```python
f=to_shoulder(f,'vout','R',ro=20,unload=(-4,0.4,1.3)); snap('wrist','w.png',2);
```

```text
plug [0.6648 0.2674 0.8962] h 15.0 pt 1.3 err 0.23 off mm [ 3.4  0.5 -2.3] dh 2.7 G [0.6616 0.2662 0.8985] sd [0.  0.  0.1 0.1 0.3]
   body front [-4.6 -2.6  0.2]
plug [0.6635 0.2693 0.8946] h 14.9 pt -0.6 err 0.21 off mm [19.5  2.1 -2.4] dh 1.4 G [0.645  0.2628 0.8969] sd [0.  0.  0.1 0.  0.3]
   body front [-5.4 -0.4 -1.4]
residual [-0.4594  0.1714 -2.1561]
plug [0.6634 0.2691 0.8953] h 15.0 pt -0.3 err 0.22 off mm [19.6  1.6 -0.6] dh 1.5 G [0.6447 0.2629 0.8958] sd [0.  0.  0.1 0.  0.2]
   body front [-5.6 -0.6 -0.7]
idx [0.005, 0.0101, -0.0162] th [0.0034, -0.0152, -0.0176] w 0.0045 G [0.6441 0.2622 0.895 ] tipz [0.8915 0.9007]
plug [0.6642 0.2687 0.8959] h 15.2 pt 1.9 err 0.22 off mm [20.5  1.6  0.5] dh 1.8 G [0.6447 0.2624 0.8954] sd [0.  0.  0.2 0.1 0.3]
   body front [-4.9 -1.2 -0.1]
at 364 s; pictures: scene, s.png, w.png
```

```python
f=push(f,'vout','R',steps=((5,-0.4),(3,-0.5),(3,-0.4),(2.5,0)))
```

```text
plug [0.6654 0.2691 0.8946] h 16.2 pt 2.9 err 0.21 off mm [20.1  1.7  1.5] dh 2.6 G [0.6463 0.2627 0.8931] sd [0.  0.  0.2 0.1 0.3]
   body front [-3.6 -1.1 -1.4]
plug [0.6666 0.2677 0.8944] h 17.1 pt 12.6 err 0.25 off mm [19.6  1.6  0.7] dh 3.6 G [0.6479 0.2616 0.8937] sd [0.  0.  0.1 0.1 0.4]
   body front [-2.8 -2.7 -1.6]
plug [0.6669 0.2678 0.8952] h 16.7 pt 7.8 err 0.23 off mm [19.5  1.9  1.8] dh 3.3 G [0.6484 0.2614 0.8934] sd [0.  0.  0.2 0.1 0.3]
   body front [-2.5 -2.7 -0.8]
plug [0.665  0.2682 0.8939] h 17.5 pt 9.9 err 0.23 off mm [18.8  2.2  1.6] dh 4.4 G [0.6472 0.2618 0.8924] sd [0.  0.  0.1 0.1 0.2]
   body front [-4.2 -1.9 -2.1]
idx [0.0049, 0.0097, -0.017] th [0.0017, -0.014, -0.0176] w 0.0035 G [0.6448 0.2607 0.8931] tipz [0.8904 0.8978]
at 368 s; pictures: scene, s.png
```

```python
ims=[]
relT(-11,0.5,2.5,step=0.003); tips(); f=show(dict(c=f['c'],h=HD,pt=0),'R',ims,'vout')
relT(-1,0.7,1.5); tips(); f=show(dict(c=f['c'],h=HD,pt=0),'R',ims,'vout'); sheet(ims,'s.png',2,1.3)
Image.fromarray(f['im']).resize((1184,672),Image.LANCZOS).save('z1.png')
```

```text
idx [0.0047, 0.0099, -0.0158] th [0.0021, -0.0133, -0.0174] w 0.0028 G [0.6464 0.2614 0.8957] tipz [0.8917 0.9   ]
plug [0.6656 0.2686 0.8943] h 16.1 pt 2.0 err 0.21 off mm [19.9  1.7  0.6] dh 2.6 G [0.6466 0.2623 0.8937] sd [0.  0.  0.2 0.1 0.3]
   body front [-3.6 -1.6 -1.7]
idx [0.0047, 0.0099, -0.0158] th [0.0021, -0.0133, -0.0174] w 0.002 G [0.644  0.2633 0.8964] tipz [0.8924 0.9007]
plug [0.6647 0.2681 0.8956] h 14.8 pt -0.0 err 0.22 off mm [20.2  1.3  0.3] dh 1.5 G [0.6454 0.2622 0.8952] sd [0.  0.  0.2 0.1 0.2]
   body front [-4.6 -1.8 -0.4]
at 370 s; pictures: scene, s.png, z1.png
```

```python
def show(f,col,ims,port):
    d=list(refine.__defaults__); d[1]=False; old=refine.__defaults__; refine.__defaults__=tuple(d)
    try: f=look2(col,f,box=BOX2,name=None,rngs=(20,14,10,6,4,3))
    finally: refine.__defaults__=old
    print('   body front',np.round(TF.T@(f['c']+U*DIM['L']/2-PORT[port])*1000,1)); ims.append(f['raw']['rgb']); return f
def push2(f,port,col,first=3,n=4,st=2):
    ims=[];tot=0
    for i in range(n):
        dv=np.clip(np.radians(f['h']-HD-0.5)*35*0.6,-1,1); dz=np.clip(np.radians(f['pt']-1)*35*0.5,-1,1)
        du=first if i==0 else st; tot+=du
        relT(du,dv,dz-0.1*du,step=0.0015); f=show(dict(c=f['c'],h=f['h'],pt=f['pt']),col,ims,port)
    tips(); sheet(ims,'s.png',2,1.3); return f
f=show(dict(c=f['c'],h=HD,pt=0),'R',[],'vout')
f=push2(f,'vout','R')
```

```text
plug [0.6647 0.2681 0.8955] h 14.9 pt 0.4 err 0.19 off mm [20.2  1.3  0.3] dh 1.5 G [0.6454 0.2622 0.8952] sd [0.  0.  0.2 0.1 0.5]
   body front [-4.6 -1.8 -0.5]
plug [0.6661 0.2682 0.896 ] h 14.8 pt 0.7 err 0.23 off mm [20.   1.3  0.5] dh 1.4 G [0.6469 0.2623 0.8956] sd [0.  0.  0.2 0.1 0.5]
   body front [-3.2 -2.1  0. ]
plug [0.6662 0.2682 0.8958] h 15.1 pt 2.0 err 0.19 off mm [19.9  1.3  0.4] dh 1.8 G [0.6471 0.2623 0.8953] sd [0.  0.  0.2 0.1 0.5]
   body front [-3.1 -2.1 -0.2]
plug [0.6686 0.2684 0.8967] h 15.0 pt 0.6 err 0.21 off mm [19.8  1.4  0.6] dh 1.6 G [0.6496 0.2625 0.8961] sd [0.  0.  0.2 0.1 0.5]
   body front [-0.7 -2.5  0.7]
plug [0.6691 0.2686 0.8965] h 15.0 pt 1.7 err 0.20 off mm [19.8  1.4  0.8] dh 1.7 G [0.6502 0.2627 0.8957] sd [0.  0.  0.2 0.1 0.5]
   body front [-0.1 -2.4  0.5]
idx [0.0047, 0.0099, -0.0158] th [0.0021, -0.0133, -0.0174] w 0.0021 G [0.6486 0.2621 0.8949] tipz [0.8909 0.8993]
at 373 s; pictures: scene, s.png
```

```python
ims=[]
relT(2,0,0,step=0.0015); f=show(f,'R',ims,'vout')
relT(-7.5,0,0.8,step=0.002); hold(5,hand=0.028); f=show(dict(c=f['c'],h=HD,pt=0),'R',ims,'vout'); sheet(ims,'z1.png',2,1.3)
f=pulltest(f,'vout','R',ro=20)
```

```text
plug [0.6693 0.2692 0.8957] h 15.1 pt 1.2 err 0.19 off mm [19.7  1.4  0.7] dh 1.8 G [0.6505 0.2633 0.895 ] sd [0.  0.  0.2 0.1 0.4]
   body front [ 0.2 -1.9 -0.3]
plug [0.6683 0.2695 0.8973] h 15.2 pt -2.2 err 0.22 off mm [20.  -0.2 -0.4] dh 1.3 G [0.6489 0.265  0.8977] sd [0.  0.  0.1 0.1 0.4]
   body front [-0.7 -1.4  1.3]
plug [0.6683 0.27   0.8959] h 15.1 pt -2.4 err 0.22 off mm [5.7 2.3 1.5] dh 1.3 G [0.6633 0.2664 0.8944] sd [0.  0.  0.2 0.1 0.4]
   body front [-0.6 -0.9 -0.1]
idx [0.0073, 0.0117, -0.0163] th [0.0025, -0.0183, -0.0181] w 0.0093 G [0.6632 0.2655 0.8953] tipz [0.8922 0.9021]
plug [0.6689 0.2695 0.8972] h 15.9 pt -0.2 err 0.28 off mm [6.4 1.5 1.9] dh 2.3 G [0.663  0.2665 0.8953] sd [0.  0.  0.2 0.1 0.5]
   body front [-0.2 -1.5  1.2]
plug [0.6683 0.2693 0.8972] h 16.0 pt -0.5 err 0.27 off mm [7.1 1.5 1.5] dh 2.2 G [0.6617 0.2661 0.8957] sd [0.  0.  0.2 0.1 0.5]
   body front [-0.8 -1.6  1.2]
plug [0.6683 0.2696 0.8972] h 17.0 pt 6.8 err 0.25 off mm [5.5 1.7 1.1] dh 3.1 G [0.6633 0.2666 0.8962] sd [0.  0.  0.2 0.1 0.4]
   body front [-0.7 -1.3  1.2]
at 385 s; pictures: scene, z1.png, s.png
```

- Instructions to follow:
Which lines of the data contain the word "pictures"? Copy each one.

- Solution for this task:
at 364 s; pictures: scene, s.png, w.png
at 368 s; pictures: scene, s.png
at 370 s; pictures: scene, s.png, z1.png
at 373 s; pictures: scene, s.png
at 385 s; pictures: scene, z1.png, s.png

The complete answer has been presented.